About Angela
I trained and worked as a jeweller in the UK in the early 1970’s and then travelled.
My first job abroad was in the wardrobe department of National Arts Centre in Ottawa. It was my first encounter with millinery. I was enthralled, but my permit required me to work as a jeweller so millinery had to take second place until back in the UK. Then by chance I was told about Rose Cory, the late Queen Mother’s milliner. Her millinery classes are world renowned. I was already on their Crafts Index as a jeweller and Southern Arts supported me with a grant to expand my skills and study with Rose.

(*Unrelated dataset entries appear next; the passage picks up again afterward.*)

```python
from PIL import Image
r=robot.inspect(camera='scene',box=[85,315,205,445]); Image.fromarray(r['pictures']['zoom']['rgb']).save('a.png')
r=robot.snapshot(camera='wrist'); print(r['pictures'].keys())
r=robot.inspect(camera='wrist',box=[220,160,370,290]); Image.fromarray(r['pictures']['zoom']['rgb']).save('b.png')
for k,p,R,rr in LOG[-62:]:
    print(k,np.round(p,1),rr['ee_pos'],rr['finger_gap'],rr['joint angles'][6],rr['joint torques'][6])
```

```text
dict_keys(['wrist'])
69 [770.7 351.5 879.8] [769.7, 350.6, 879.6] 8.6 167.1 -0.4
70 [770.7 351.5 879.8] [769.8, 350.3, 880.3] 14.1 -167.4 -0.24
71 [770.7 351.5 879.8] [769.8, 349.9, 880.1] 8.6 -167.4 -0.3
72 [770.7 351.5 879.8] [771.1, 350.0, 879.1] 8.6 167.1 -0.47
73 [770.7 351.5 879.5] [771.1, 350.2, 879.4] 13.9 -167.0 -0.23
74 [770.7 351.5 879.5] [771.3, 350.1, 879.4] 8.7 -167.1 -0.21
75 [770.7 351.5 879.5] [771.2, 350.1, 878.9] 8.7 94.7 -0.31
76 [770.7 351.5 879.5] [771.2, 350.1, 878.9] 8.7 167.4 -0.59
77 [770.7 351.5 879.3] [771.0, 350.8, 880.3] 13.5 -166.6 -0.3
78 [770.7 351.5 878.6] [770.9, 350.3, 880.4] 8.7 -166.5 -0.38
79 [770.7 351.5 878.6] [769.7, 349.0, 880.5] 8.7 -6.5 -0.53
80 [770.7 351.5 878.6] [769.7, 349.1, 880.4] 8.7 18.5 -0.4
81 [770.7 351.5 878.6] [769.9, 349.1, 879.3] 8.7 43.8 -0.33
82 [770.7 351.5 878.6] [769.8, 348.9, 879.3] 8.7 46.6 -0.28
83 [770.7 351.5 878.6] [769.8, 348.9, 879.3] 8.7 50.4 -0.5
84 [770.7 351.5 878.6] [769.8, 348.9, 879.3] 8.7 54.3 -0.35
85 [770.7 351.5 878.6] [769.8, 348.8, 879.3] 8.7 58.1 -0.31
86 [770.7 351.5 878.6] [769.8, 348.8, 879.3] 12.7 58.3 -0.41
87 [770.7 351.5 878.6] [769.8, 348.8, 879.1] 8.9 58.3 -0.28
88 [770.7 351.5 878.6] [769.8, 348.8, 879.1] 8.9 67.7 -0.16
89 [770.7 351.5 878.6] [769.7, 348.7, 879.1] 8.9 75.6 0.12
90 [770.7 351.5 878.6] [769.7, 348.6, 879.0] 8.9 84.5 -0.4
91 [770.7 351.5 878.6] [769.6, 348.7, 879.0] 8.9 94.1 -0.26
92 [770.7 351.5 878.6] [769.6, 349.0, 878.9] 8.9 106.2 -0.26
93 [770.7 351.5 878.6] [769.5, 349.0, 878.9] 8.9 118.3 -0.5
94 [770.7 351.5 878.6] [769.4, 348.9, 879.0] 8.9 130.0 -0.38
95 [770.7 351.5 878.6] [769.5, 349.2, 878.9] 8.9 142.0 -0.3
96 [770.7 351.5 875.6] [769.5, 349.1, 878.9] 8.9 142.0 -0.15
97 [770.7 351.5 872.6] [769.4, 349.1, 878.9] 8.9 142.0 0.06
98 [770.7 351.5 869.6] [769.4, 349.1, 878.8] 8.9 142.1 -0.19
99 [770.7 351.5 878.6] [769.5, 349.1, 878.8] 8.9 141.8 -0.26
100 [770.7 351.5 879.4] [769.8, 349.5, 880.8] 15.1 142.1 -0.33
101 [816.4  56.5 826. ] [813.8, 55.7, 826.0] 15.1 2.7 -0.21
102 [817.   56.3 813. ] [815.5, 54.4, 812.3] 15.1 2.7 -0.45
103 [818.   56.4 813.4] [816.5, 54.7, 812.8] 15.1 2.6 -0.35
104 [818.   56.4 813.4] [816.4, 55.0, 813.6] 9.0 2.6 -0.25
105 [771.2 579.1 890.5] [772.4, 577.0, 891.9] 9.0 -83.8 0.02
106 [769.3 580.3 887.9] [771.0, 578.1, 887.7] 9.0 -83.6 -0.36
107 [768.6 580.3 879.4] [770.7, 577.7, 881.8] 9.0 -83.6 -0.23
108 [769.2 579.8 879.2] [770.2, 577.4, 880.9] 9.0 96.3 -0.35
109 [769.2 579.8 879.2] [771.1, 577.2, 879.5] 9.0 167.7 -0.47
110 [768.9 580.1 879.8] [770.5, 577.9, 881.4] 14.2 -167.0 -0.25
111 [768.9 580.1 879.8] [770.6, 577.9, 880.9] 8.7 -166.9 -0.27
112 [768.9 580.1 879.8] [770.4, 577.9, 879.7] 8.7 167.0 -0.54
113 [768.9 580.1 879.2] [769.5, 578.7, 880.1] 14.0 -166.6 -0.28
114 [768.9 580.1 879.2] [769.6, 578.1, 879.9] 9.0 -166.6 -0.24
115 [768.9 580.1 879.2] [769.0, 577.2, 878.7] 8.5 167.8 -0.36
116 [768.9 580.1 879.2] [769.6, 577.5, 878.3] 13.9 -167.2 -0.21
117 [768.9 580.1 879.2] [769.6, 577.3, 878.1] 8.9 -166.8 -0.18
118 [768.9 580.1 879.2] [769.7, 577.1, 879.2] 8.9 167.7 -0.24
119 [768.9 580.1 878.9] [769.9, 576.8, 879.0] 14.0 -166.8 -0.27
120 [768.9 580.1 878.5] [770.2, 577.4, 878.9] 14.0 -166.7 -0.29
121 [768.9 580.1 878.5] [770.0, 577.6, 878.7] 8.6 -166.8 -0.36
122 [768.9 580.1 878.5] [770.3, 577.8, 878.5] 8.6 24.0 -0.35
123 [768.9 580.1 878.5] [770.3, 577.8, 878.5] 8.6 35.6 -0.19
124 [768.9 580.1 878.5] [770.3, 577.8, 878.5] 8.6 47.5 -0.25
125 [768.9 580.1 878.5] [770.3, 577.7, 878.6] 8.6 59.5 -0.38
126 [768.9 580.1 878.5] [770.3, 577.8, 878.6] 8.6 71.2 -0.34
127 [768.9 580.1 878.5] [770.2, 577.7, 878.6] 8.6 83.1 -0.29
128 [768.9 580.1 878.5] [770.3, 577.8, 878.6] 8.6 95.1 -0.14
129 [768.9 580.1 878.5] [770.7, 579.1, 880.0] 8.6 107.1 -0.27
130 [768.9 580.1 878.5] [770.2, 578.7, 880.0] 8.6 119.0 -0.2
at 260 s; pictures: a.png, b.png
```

Later, while working as a couture milliner in the early 1990s, I first began to hear phrases on the news – ‘global warming’, ‘biodiversity loss’, ‘pollution’. My curiosity led me to Open University science courses. I wanted to do more than just hear about these topics. Eventually I was offered a full-time place at Southampton University to study for an MSci in Oceanography and Marine Biology. Eight years later I emerged. My studies had included the taxonomy of a group of deep sea worms at the Natural History Museum and a PhD that assessed the extent of human activities in the deep North East Atlantic. Later my research included regulations governing deep sea fisheries, indicators for healthy seas and marine protected areas in areas beyond national jurisdiction.
I am now retired. The breath-taking richness of life in the ocean, which is still largely undiscovered and the impacts and extent of our actions there still haunt me. The use of needle and thread is one of my ways of talking about these concerns.
I hope my work will provoke your thoughts for the ocean.